Siegel’s immediate priority is to create a predictable schedule each year that TV partners can promote and sponsors can plan their media budgets around.

Right now, the only event USATF owns outright is its championships. It puts together the rest of a season by partnering with existing events such as the Penn Relays, which are owned by an organization in Philadelphia. Historically, USATF bought the television rights to those events and then tried to place them on TV and find a presenting sponsor for the broadcast. Oftentimes, it does so at a loss.

“Our biggest asset and our biggest opportunity is to relaunch the brand in the media space,” Siegel said. “If you don’t know when your events are and you get not-so-great airtime and your schedule isn’t organized, then you don’t have a chance to get people to invest because people need to plan their media.”

He sees a direct link between that and sponsorship sales. Siegel believes it takes 18 months to sell a new sponsorship, and though he plans to hire a new sponsorship sales director, he cautioned that it will take time for the organization to cut new deals. He didn’t sell any new sponsorships in the six months he worked as a consultant, and the organization has not announced any since he took over as CEO on May 1.

“No one is going to stroke a check in three months,” Siegel said. “We have to get ahead of the sales cycle.”

Siegel’s challenge will be to speed up the 18-month buying window he said media planners need. Track will be in the spotlight at the Olympics this summer. After that, it will be largely invisible to most brand marketers in the U.S.
“The best time to be selling the next four years is now,” Lynch said. “I hope that he’s pounding the pavement and making sure the corporate community is embracing track and field now.”

Track stakeholders are encouraged by what they’ve seen from Siegel so far. They’re impressed with his desire to build consensus and work with promoters and top athletes to increase the visibility of the sport. He met with New York Road Runners President and CEO Mary Wittenberg and representatives of the Armory Foundation, which owns the Millrose Games, during a recent trip to New York and began a discussion about how their respective organizations could work together to raise the profile of track and running in the U.S.

Winning over the support of athletes won’t be as easy. Top athletes don’t need USATF for much. Many can go abroad and earn enough money at international track meets to support themselves financially. But agents, promoters and Olympic observers hope Siegel can bring them into the fold.

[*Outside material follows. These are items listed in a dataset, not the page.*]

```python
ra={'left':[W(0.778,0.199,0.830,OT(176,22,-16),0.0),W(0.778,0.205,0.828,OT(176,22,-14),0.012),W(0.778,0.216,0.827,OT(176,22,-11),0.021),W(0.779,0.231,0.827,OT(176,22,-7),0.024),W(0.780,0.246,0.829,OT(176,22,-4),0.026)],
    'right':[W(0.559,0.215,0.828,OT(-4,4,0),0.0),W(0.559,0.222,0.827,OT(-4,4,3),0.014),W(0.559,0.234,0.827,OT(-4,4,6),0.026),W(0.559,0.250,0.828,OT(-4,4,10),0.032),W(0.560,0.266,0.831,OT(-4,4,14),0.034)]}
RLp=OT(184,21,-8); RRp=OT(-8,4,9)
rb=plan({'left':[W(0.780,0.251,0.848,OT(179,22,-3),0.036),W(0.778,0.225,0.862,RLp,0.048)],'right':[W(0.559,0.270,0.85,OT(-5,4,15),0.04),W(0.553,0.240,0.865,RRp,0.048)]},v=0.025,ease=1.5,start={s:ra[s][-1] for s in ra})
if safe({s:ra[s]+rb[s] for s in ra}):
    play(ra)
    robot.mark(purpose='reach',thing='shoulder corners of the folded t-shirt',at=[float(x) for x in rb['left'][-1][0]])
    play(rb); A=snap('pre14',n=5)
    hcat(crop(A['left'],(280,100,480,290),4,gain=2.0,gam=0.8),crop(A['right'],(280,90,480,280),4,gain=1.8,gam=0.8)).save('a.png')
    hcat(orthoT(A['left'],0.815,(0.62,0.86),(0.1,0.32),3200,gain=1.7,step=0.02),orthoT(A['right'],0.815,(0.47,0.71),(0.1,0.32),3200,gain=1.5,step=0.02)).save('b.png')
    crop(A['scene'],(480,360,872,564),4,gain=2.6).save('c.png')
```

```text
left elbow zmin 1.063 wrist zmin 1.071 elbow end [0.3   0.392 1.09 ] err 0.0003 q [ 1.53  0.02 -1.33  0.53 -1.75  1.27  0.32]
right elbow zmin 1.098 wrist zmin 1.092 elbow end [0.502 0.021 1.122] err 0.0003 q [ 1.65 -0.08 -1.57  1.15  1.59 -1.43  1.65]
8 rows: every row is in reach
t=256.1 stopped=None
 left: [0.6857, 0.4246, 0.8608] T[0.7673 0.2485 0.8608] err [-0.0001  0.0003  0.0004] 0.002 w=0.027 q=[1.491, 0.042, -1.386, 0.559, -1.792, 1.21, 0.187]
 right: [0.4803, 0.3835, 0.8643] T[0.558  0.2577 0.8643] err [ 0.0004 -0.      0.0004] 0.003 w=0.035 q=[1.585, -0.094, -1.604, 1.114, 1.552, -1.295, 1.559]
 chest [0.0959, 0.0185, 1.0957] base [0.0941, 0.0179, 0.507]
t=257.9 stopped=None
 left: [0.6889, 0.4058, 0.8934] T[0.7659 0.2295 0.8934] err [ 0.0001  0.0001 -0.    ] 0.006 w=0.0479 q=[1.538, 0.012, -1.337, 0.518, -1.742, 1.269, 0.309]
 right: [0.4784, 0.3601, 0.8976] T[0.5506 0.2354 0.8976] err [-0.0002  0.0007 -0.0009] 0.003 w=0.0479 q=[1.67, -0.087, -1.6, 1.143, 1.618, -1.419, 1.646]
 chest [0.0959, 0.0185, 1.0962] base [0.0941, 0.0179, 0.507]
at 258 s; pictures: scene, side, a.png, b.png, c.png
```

“He can draw the sport together,” said Mark Wetmore, a meet promoter whose agency, Global Athletics & Marketing, represents top athletes such as sprinter Tyson Gay. “The professional side is alive. Is it well? For a lot of athletes it is. Could it be better? Of course. The most important thing he can do is raise the profile of the sport and make it more visible so athletes can be more visible.”

Siegel couldn’t have said it better himself.